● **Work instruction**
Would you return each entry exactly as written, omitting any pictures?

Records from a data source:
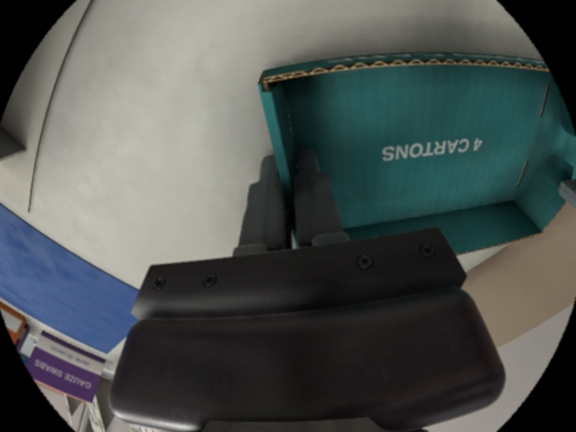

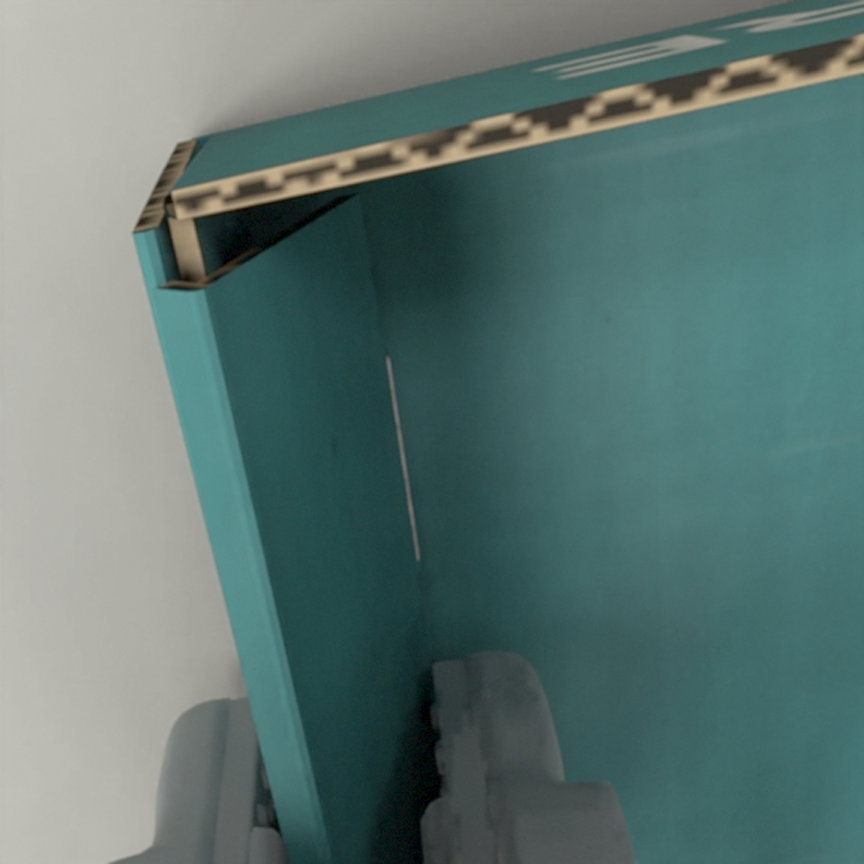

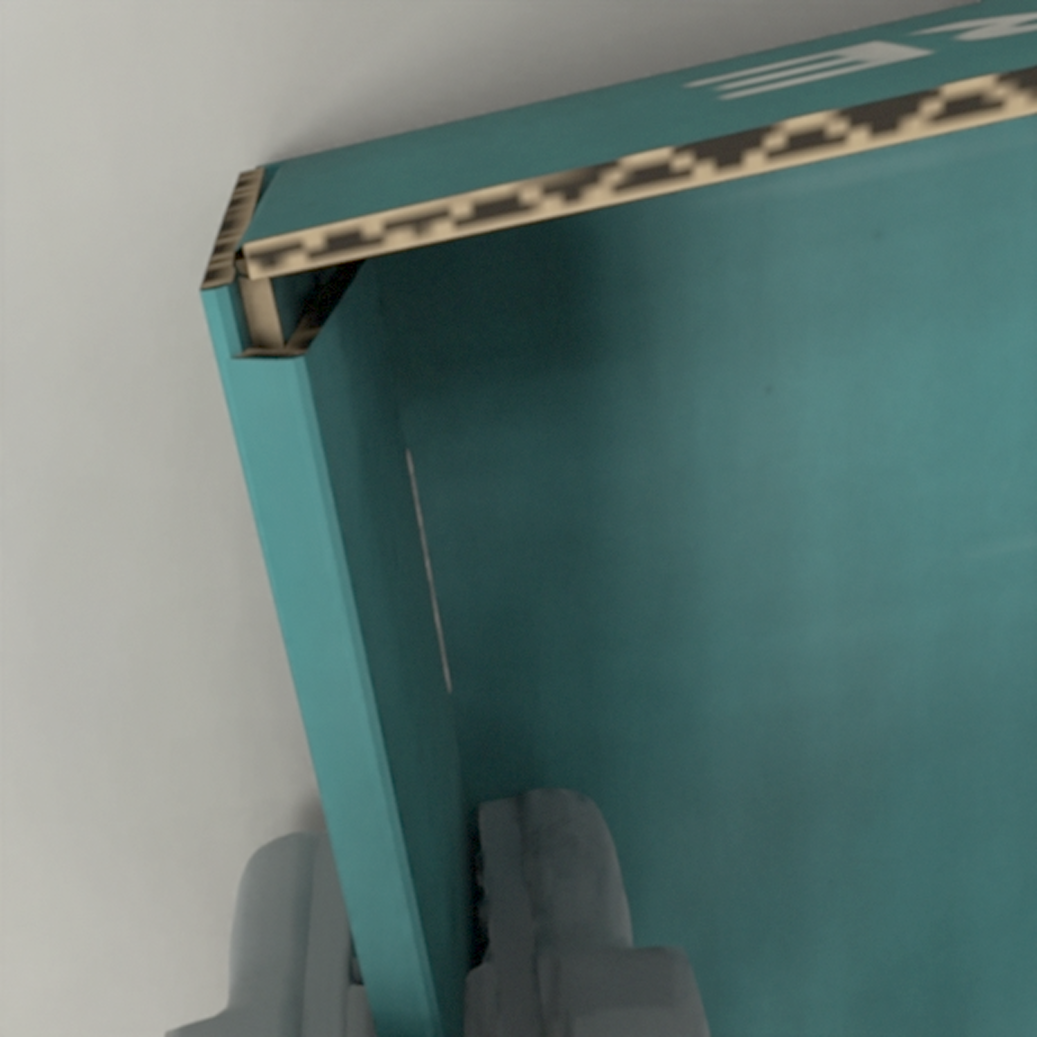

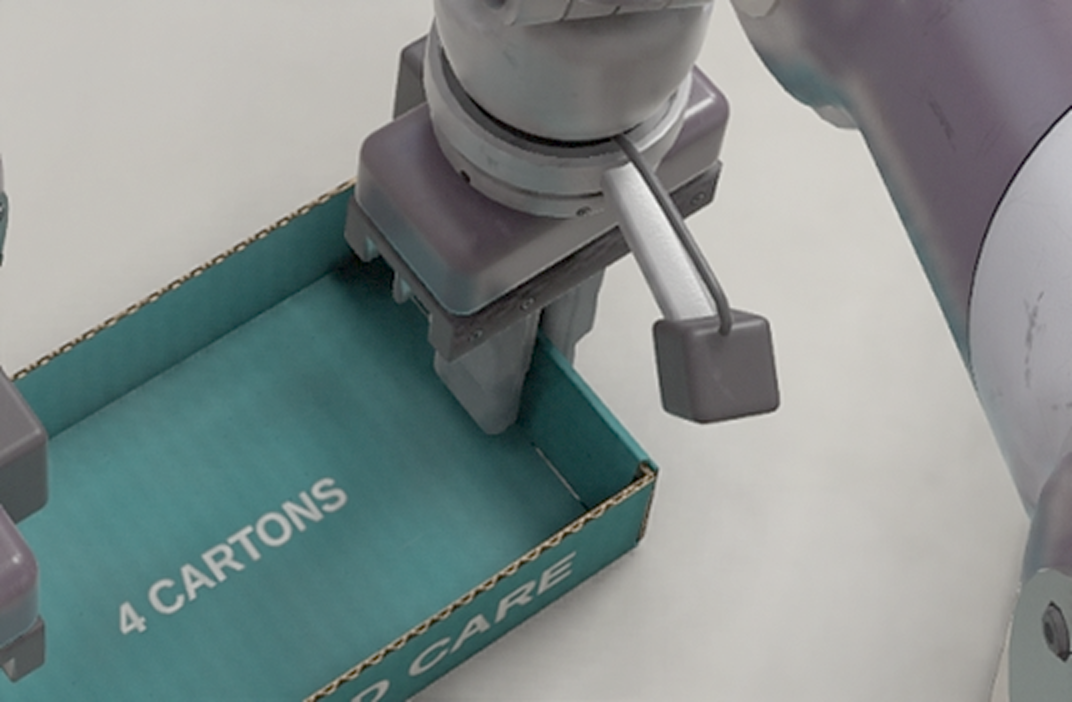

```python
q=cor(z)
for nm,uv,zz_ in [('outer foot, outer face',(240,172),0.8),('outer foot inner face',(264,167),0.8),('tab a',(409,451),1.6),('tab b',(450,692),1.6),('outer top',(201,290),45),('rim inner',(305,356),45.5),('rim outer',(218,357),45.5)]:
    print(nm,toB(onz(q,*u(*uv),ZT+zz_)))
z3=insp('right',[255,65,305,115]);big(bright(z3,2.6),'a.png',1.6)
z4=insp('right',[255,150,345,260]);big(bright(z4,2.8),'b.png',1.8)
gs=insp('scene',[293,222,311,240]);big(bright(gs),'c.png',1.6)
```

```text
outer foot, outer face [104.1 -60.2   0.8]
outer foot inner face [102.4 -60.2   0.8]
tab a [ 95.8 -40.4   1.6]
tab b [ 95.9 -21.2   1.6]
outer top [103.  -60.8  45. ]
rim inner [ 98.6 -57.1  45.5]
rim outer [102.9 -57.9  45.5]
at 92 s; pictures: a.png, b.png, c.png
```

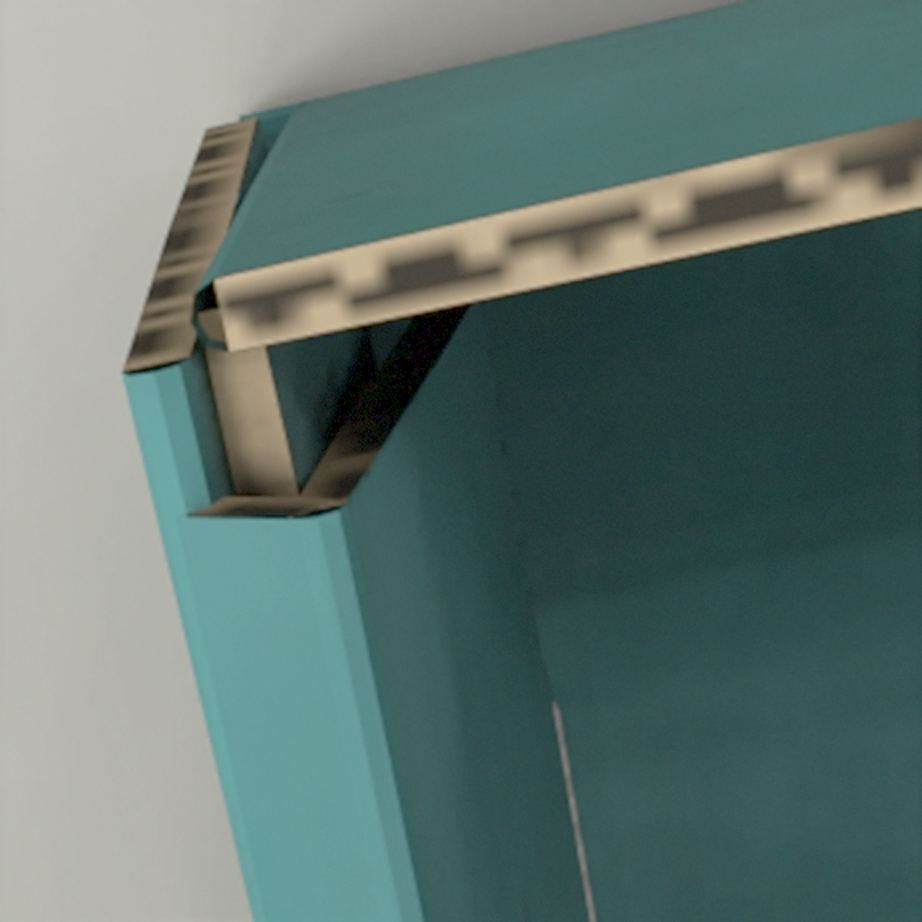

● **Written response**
```python
q=cor(z)
for nm,uv,zz_ in [('outer foot, outer face',(240,172),0.8),('outer foot inner face',(264,167),0.8),('tab a',(409,451),1.6),('tab b',(450,692),1.6),('outer top',(201,290),45),('rim inner',(305,356),45.5),('rim outer',(218,357),45.5)]:
    print(nm,toB(onz(q,*u(*uv),ZT+zz_)))
z3=insp('right',[255,65,305,115]);big(bright(z3,2.6),'a.png',1.6)
z4=insp('right',[255,150,345,260]);big(bright(z4,2.8),'b.png',1.8)
gs=insp('scene',[293,222,311,240]);big(bright(gs),'c.png',1.6)
```

```text
outer foot, outer face [104.1 -60.2   0.8]
outer foot inner face [102.4 -60.2   0.8]
tab a [ 95.8 -40.4   1.6]
tab b [ 95.9 -21.2   1.6]
outer top [103.  -60.8  45. ]
rim inner [ 98.6 -57.1  45.5]
rim outer [102.9 -57.9  45.5]
at 92 s; pictures: a.png, b.png, c.png
```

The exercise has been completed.